MoMba app: Social media application for the mental health of young mothers

Research has shown that social support and social connection are important factors in the mental health of young mothers (Huang, et al., 2014). Furthermore, we know that the mental health of mothers is incredibly important for the healthy development of children (Manning and Gregoire, 2006). If a mom is too depressed to get out of bed for example, it will be incredibly difficult for her to engage with and read to her young child. What the lived experiences of mothers tell us, and research increasingly corroborates, is that when mothers feel they have strong support systems and other local mothers to share in their journey of parenting their children are more likely to thrive too (Andresen and Telleen, 1992).

That’s why Elevate, a policy lab at Yale School of Medicine, and Hopelab, a social innovation lab based in San Francisco, Calif., recently teamed up in a collaboration focused on the MoMba app, a social media application designed to strengthen the mental health of mothers as well as their connections with their young children. The app was originally developed as part of the Mental health Outreach for MotherS (MOMS) Partnership, which Elevate is working to scale to new communities across the U.S. MoMba provides a safe and supportive social network of local mothers by encouraging users to connect via interactive challenges and rewards.
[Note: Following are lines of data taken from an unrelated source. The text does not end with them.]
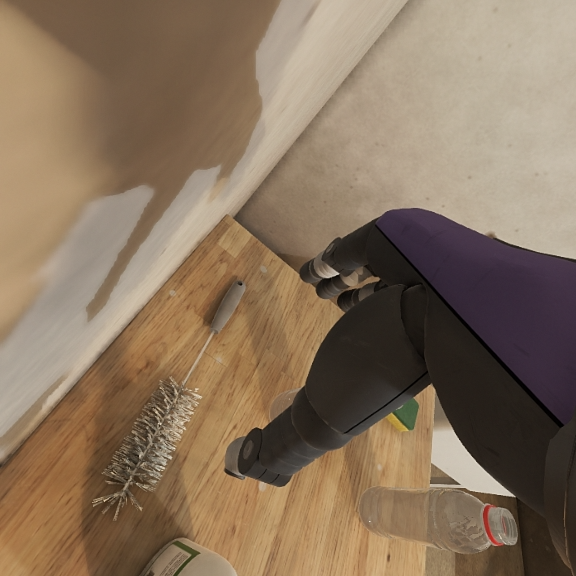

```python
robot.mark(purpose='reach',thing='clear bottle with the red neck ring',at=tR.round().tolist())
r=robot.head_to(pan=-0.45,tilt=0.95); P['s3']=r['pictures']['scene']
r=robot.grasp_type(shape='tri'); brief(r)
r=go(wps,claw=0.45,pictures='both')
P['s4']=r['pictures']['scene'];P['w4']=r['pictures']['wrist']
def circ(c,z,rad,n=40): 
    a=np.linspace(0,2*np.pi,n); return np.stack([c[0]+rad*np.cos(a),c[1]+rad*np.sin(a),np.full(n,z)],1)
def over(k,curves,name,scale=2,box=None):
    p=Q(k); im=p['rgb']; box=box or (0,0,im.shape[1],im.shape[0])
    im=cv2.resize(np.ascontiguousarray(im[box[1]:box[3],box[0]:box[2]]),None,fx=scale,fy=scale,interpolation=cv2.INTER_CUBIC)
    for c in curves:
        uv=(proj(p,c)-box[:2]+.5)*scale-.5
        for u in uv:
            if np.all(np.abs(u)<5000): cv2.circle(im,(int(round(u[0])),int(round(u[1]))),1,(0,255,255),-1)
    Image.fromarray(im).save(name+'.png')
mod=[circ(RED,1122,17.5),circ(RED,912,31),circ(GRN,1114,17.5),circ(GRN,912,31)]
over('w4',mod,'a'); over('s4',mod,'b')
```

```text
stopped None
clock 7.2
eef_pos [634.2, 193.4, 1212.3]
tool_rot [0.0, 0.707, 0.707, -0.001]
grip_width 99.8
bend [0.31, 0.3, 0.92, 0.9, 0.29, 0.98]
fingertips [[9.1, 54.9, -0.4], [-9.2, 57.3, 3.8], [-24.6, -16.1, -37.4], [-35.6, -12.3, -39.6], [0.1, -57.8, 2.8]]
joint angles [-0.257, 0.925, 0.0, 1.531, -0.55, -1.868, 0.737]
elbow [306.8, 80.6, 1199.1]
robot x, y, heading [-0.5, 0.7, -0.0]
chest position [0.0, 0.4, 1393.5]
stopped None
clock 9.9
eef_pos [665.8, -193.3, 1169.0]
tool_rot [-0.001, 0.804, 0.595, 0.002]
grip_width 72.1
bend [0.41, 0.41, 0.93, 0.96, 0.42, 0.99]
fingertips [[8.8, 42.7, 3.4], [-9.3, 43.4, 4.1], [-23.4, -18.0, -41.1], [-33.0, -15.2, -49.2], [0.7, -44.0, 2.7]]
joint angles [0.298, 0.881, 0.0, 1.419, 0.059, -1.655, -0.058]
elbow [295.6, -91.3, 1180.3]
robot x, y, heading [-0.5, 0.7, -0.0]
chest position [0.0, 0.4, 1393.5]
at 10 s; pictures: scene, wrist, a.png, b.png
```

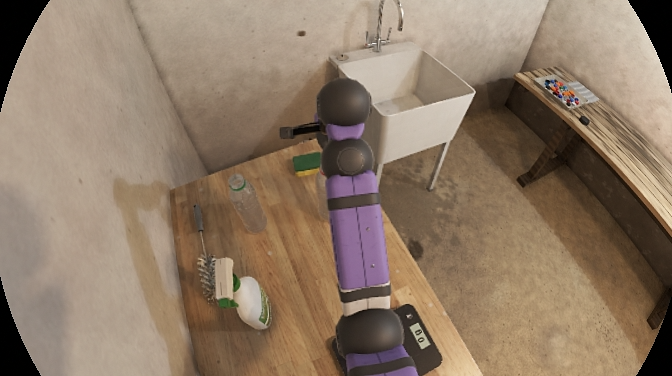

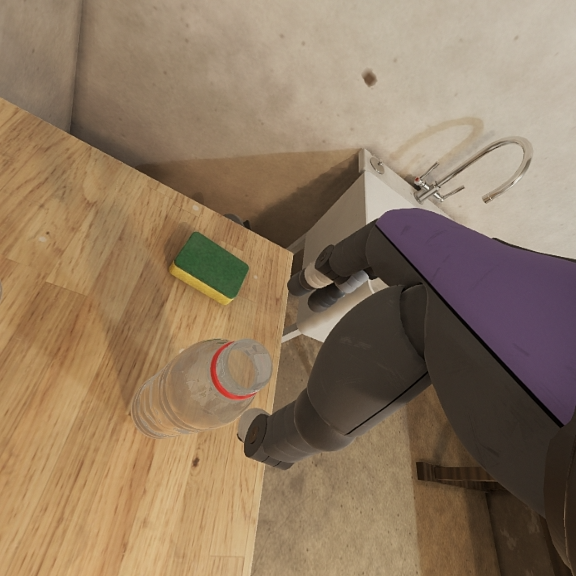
While the app was initially piloted in New Haven, where MOMS was originally founded in 2011, Elevate sought the expertise of Hopelab to begin thinking about opportunities to scale and test MoMba in new contexts. Together, Elevate and Hopelab worked to better articulate MoMba’s value proposition, talking to key stakeholders about potential opportunities for scaling the solution to other markets and contexts.

Several things became clear throughout the research and engagement:

  • Given the prevalence of maternal mental health issues and the costs associated with them, the development and provision of effective treatment interventions is an area ripe for innovation. About one in seven pregnant and postpartum women nationwide are affected by perinatal mood and anxiety disorders, regardless of income. For low income women, rates of depressive symptoms are reported to be much higher, between 40 and 60 percent. A cost model created by researchers at Mathematica found that untreated mood and anxiety disorders among pregnant women and new moms cost the U.S. about $14.2 billion in 2017.
  • Unfortunately, in many healthcare organizations, maternal mental health can fall through the gap between maternal health and behavioral health services. Because neither group fully “owns” the problem, or because the problem crosses silos, it may not be prioritized and get the attention required given the scope of the problem. It will be critical for Elevate to identify and work with partners who have internal champions for integration of behavioral health/mental wellbeing for pregnant and postpartum moms.
  • Researchers have found that programs addressing mental health issues before they become acute in pregnant women and new mothers could be scaled up through digital solutions, and that this has great potential to improve overall population health. This recent piece by Dr. Ricardo Munoz does an excellent job of summarizing the research and opportunities in this space.
  • Fostering social connections, reducing loneliness and increasing social capital are essential to improving and supporting mental health, particularly during significant life transitions. Extensive scientific research has shown that loneliness can lead to poor health outcomes and that improved social connection and a sense of belonging can buffer us from symptoms of depression and anxiety (Xia and Li, 2018). Health system stakeholders are also interested in solutions that create social connections as a patient engagement strategy, particularly for hard to reach and underserved populations.
  • Developing digital solutions that include social connection that work for large healthcare or government systems—from a workflow and financing perspective—can be challenging. Open social applications and networks can raise concerns about privacy as well as concerns about improper information being shared by members, and there must be a process in place to moderate these online forums.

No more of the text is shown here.